Deputy Economy Minister Andrei Klepach said outflows of net private capital may reach $50 billion in 2012, double the current prediction of $15 billion to $25 billion, Interfax reported yesterday. The total may be “slightly higher or lower” depending on oil prices, Klepach was cited as saying.
The world’s largest energy exporter had a $43.4 billion outflow of capital in the first half, preliminary central bank data show.
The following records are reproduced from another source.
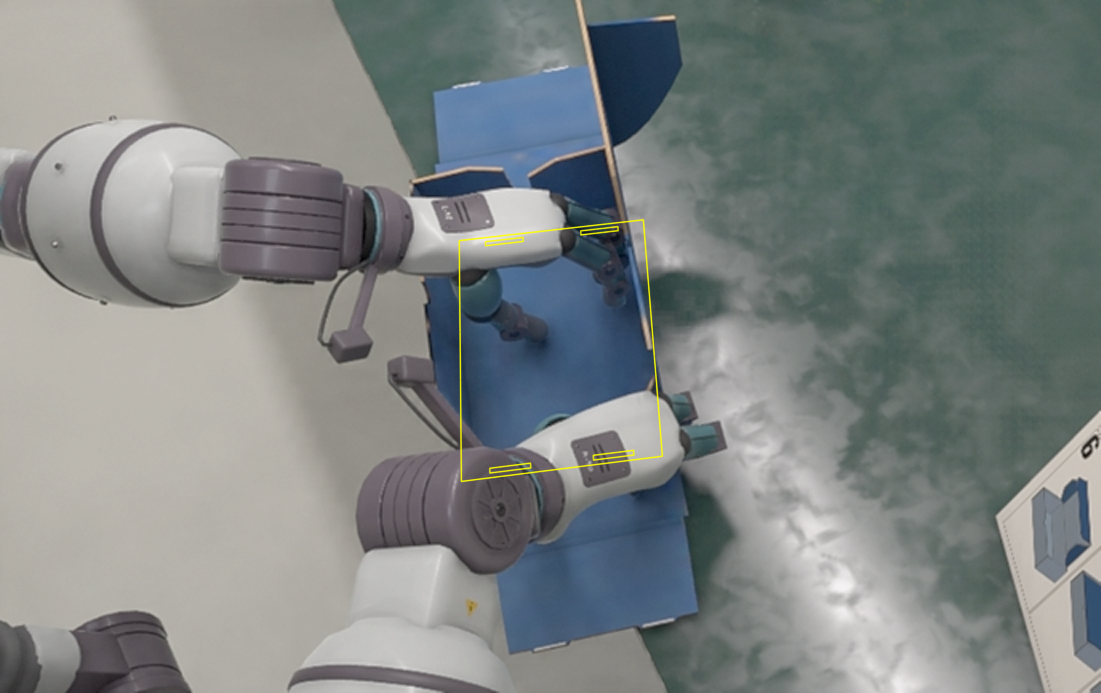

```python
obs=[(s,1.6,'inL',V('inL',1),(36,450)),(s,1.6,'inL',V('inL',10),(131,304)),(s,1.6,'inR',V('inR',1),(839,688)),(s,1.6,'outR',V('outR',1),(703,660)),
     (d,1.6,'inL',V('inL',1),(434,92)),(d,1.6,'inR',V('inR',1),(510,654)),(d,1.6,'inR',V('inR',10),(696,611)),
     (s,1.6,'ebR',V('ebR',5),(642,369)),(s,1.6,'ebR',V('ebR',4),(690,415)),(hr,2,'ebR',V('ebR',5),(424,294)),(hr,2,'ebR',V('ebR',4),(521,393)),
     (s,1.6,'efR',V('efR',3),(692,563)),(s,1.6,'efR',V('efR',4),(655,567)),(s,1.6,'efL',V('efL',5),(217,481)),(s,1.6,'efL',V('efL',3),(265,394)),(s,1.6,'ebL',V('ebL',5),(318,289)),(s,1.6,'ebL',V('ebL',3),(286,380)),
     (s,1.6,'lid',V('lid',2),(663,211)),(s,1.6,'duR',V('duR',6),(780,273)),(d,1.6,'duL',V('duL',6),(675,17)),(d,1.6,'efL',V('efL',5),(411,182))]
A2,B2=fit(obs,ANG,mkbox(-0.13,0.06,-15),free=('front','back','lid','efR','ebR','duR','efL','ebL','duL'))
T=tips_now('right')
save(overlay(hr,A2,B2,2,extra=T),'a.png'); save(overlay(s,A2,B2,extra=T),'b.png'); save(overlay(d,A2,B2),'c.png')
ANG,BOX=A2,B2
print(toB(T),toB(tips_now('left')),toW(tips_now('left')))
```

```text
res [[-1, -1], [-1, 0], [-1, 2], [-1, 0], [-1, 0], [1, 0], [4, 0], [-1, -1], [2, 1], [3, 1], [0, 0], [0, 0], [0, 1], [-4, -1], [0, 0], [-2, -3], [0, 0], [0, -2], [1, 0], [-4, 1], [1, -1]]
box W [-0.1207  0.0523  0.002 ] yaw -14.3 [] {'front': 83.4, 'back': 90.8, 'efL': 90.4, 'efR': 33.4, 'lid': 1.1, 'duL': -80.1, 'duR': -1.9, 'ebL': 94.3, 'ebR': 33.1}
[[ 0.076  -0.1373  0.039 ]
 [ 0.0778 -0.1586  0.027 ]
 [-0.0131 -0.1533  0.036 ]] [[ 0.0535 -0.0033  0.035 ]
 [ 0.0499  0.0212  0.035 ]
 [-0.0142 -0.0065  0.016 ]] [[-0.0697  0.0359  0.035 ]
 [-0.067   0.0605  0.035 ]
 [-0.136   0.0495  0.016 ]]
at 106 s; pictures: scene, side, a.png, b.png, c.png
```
Gross capital outflows have held steady at about 10 percent of economic output for the past 12 years, according to Alfa Bank.
The International Monetary Fund predicted last week that outflows will probably continue at a “moderating pace,” with strains in the euro area threatening to spur more capital flight and squeeze financing for Russian companies.
While net capital inflows may have reached $3.6 billion in June because of seasonal factors, Russia risks outflows of $75 billion to $80 billion this year because of “economic weakness in Europe and the poor investment climate in Russia,” according to UralSib.
“The $50 billion capital outflow forecast by Klepach for 2012 could be sustained only if the European economy improves dramatically,” Alexei Devyatov and Olga Sterina, analysts a Moscow-based UralSib, said in a note. “If the European economy deteriorates significantly, in which case oil prices could fall substantially, then Russia’s country risks will dramatically increase.”